In a spirit of transparency, I should declare that I use Headspace. I love it. I sometimes recommend it to friends, if they’re stressed, or not sleeping, or say they want to change their diet, for instance. I try not to be too evangelical and let them find their own way to the app. The most common pushback I get is time. When I say it takes 10 or 20 minutes a day, they say, “Like I’ve got the time for that.”

Perhaps the weekend, then, is a good time to get the Headspace bug, when time off work or studies may leave a convenient 10-minute slot in the coming days.

Jones Bell says the app has two types of users, one of which they colloquially refer to by mentioning the painkiller, Advil. “We talk about them as being the vitamin users and the Advils. So, the vitamin users are the people who are engaged in this and have incorporated it into their daily routine like brushing their teeth.

"So that’s the regular sustained practice and we have many members who use Headspace in that capacity. And then there are the Advils who are saying: ‘I’m feeling stressed so that's when I use it,’ and it’s essentially a tool to help them manage life’s circumstances and difficult emotions.”

Perhaps the engagement level partly depends on how early they come to Headspace, and could the company work with schools to encourage mindfulness from a young age, I wonder?

“Well, in the UK there’s a study that we are doing in schools which is run by the University of Southampton in Bath with its Health Psychology department. In order to roll out to schools at scale we really want to understand how to set the teachers and students up for success. We want the Headspace approach to be evidence-based. We’re partnering with research groups to study mindfulness into the classroom and actually measure its effects on the students, on the teachers. And then we’ve also partnered with school districts in the US.

"We had a design research collaboration with the Newark school districts outside of New York where we partnered with principals, students and teachers and explored best practices of how you integrate mindfulness into the classroom. And we’ve made it available to a number of school districts in the US and that work is just starting to scale up as we really define best practices around this.

"So, yes, we’re very committed to making Headspace freely available to schools.”

By freely, Jones Bell means they don’t charge for this, that it’s all philanthropic.

“Often what teachers are doing is playing a Headspace session when the kids are getting started for the day or coming back in from a break, lunch and so on, or before a test. When I’ve gone into the classrooms, the kids talk about how they’re using it.

"They feel like this is helping them managing anxiety before a test or help them settle down when they come back in. The kids are amazingly insightful and clear about how mindfulness is impacting them. They also talk about how they wish that their mom, dad, grandma, whoever is their caregiver, had access to it as well.”

“We’re also seeing schools which are substituting detention with meditation,” she goes on. “Because if the kid is acting out or something is wrong behaviourally, why would you punish the child further? Instead, actually take the time to teach the practice of meditation and mindfulness. Reduction in aggression increases compassion.”

I’m told that physical changes happen in the brain after 10 minutes of meditation, which seems remarkable.

“It is. A lot of neuro-imaging neuroscience research on meditation historically has been with expert practitioners.

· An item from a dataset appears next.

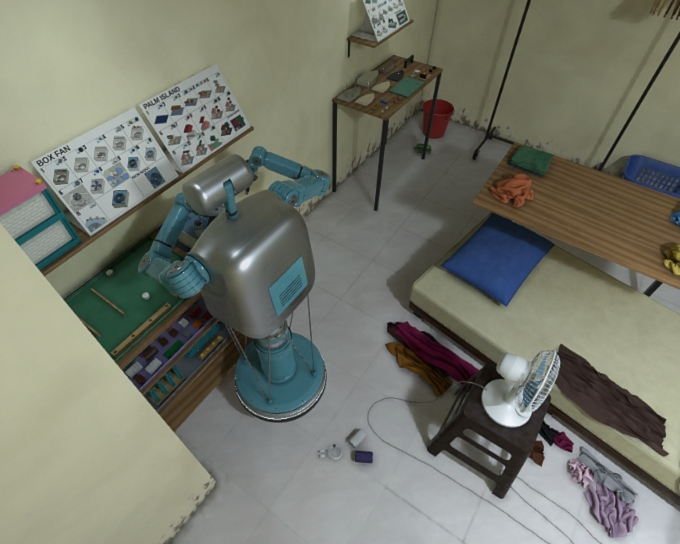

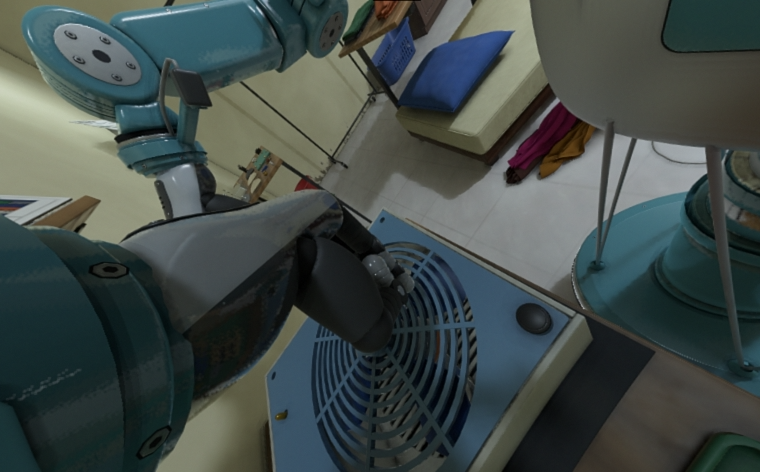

Our approach to brain science essentially has been to focus on novice meditators, on people who are likely to be Headspace members and to essentially look at the brain changes after eight to 12 weeks of practice for anywhere from 10 to 20 minutes a day.”

Which means that for something that can feel pretty abstract like meditation, the brain research really helps make it concrete for people and seems to show that the practice is having a measurable impact.

"With meditation in app form we’ve gone a long way to try to demystify mindfulness and kind of strip away all the chanting and cross-a-mountaintop type aspects. We’ve actually found that people are now giving it a shot because they can do it in the privacy of their home. It’s an application that’s intentionally designed to be accessible."